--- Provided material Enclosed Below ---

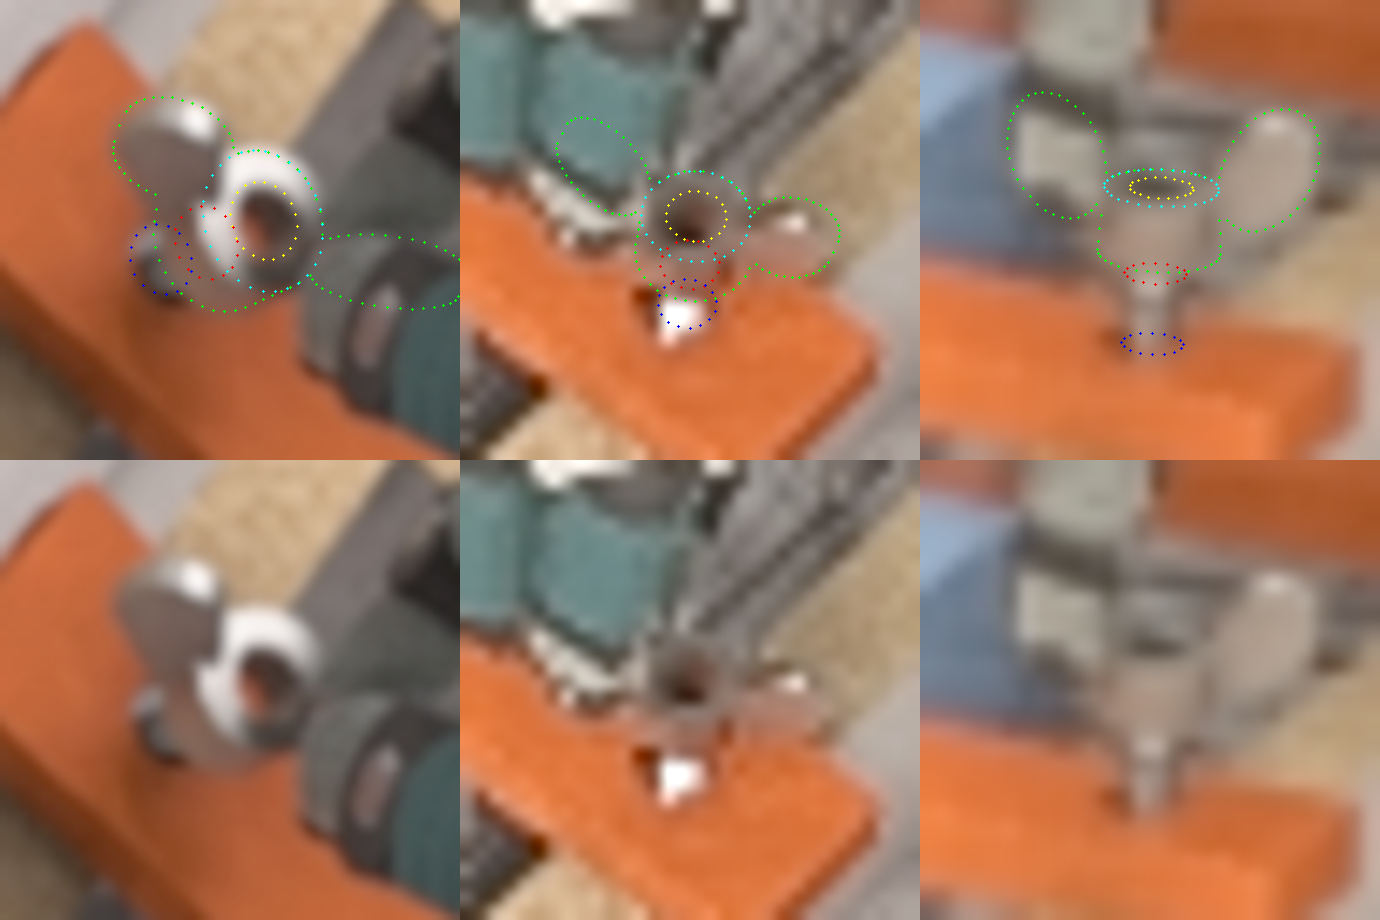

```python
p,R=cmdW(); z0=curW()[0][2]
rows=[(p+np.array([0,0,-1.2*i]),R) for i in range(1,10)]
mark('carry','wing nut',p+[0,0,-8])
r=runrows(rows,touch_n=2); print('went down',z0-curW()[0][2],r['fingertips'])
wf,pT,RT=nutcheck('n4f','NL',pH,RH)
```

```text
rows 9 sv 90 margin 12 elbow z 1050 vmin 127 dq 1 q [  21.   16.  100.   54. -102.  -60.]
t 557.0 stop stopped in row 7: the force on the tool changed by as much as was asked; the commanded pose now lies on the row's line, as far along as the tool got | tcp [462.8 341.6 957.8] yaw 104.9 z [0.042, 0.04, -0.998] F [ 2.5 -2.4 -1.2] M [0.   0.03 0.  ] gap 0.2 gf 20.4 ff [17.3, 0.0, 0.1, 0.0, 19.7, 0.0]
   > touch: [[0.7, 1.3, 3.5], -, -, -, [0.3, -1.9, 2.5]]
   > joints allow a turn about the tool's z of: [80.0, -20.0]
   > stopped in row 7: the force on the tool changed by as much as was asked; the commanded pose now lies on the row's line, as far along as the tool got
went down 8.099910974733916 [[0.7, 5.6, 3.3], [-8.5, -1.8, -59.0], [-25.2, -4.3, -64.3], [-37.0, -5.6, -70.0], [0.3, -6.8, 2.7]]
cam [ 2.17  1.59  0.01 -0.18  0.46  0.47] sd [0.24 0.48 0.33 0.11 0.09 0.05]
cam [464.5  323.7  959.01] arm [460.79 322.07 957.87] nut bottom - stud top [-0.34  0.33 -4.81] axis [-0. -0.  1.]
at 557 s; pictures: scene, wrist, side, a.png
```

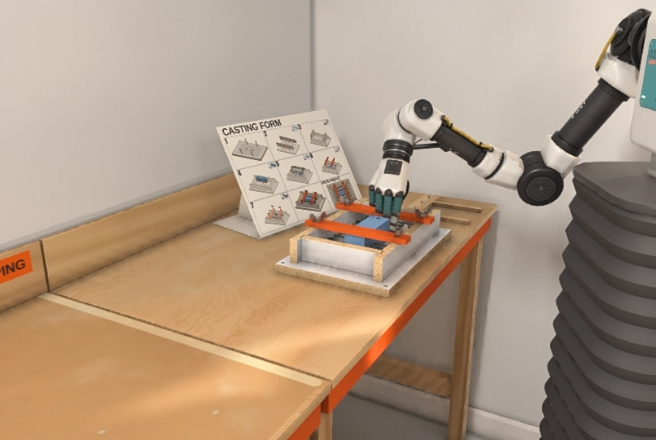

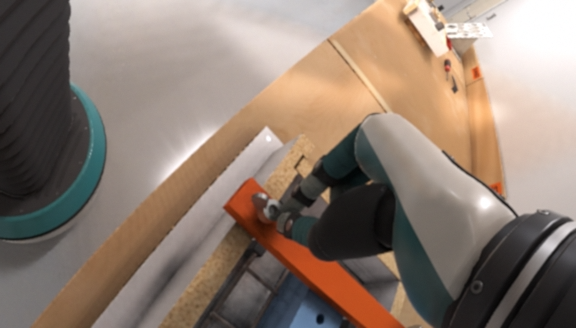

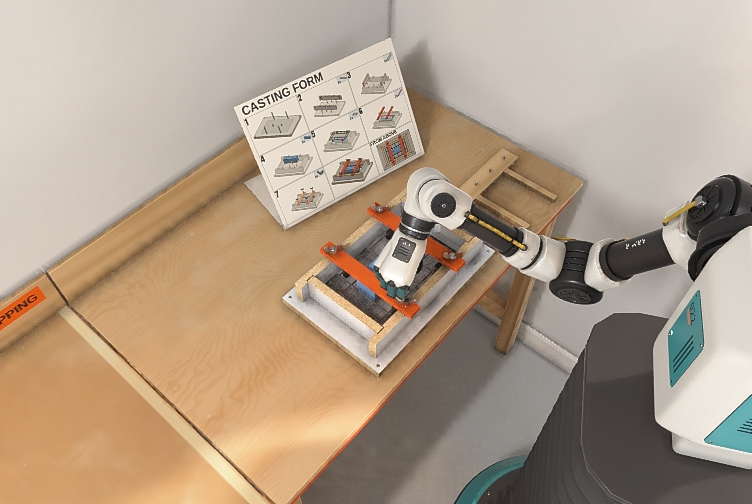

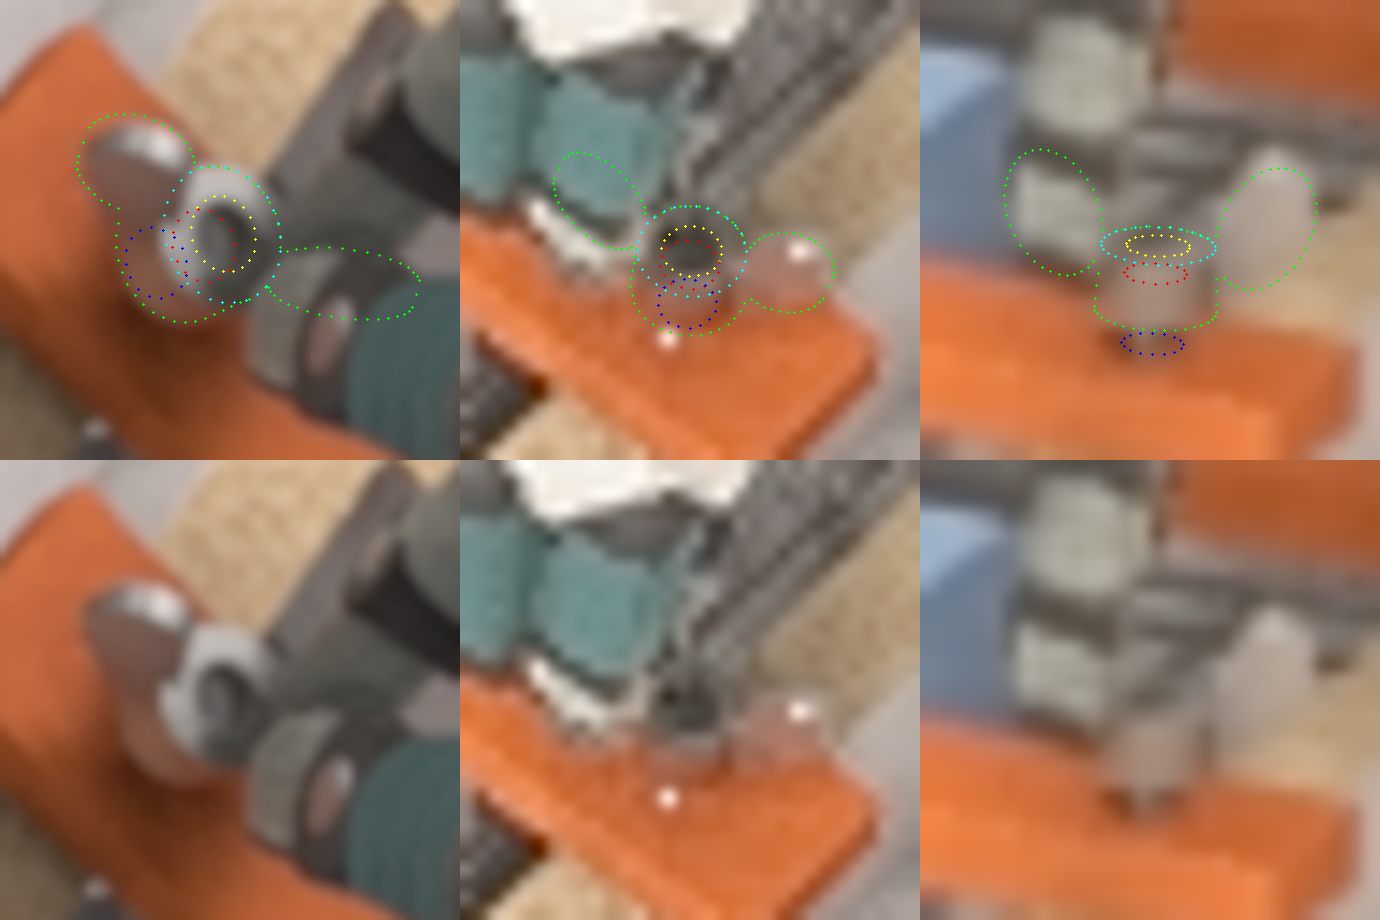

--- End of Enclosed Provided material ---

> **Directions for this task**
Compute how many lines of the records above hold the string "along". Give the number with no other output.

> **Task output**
2